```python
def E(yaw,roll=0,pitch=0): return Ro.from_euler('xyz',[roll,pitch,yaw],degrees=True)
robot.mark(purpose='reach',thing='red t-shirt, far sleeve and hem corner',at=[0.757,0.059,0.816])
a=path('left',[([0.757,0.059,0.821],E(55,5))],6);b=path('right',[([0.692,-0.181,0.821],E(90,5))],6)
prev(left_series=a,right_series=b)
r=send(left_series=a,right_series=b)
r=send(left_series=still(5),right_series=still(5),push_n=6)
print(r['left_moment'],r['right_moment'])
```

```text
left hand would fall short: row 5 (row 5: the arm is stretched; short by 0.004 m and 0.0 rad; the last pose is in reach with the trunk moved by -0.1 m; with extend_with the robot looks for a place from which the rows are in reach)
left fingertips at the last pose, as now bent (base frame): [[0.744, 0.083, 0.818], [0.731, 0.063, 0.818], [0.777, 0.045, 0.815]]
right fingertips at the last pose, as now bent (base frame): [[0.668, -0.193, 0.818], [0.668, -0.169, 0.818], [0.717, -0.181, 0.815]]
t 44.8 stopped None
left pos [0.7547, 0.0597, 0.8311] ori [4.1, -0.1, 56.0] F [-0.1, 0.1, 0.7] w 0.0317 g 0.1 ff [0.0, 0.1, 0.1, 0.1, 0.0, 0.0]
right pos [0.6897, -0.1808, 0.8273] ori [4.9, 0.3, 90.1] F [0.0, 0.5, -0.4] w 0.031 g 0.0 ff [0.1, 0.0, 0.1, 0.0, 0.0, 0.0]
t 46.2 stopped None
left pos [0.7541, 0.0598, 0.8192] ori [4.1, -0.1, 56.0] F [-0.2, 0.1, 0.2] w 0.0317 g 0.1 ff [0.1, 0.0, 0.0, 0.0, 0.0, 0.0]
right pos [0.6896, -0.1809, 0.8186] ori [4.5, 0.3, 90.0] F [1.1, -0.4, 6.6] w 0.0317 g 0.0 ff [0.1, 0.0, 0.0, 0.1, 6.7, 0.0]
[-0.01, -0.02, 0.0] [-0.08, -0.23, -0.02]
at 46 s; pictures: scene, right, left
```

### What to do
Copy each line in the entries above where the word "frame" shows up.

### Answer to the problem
left fingertips at the last pose, as now bent (base frame): [[0.744, 0.083, 0.818], [0.731, 0.063, 0.818], [0.777, 0.045, 0.815]]
right fingertips at the last pose, as now bent (base frame): [[0.668, -0.193, 0.818], [0.668, -0.169, 0.818], [0.717, -0.181, 0.815]]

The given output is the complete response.